Posted on • Originally published at phoenixtrap.com on

Localizing dates in a Perl web application

When we’re writing software for a global audience, it’s nice if we can provide it according to their native languages and conventions. Translating all of the text can be a huge undertaking, but we can start small by making sure that when we show the day and date it appears as the user expects. For example, to me it’s Tuesday, April 20, 2021; to my friend Paul in the UK it’s Tuesday, 20 April 2021 (note the difference in order), and to my other friend Gábor in Israel it’s יום שלישי, 20 באפריל 2021 (note the different direction of the text, different language, and character set).

Thankfully, we have a number of tools to assist us:

  • The DateTime::Locale library, which enables our Perl software to represent dates and times globally and contains a catalog of locales. It works with the DateTime library for storing our dates as objects that can be easily manipulated and formatted.
  • The HTTP Accept-Language header, which lets a web browser communicate to the server what natural languages and locale variants the user understands.
  • The HTTP::AcceptLanguage module, which helps us parse the Accept-Language header and select a compatible locale.

Our sample code uses the Mojolicious framework and is very simple; almost half of it is just HTML web page templates. You could easily adapt it to other frameworks or templating systems.

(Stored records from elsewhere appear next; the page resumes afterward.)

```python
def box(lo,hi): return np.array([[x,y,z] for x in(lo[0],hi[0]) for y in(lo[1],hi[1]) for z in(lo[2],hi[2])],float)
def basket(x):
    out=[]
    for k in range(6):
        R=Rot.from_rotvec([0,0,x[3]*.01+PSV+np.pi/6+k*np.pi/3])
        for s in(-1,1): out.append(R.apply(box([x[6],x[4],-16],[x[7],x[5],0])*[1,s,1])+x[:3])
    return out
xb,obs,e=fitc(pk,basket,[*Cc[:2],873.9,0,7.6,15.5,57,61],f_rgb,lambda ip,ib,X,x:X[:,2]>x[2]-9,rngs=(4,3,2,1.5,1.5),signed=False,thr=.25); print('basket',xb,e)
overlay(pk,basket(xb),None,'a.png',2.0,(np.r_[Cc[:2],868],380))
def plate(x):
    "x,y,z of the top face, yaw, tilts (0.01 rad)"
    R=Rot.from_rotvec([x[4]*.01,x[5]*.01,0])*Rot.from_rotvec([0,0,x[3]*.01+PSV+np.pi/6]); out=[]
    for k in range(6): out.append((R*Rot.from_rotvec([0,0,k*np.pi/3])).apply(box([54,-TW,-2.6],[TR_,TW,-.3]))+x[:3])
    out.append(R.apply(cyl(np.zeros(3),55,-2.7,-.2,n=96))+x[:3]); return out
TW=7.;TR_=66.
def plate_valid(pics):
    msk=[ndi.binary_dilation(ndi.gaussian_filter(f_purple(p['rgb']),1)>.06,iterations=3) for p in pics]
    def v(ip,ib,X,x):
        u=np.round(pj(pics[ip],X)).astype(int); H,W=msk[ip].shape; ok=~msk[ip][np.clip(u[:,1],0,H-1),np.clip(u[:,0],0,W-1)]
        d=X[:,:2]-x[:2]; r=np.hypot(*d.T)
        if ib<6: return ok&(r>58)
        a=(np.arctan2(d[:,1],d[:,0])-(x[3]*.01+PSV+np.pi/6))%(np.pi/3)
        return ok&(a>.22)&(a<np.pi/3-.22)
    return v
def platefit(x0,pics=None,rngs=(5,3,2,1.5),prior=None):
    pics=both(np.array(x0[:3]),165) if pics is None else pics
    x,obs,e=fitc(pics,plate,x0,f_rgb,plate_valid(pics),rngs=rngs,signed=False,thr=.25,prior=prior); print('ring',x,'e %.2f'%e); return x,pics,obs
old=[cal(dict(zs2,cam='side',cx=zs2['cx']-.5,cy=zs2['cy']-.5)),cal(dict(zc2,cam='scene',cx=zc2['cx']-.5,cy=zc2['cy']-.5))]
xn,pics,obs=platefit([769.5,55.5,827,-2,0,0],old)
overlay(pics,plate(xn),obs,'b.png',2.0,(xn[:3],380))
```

Lines 1 through 6 tell our code to use the Perl interpreter in our execution PATH and load our prerequisite modules. Note we’re using the micro version of Mojolicious, Mojolicious::Lite; later you can grow your application into a well-structured Mojolicious app. We’re also using Perl subroutine signatures, which requires Perl 5.20 or later (released in 2014).

Lines 8 and 9 preload all of the available DateTime::Locale objects so that we can serve requests faster without having to load a new locale every time. We create a hash where the keys are the locale identifiers (for example, en-US for United States English), and the values are the locale objects.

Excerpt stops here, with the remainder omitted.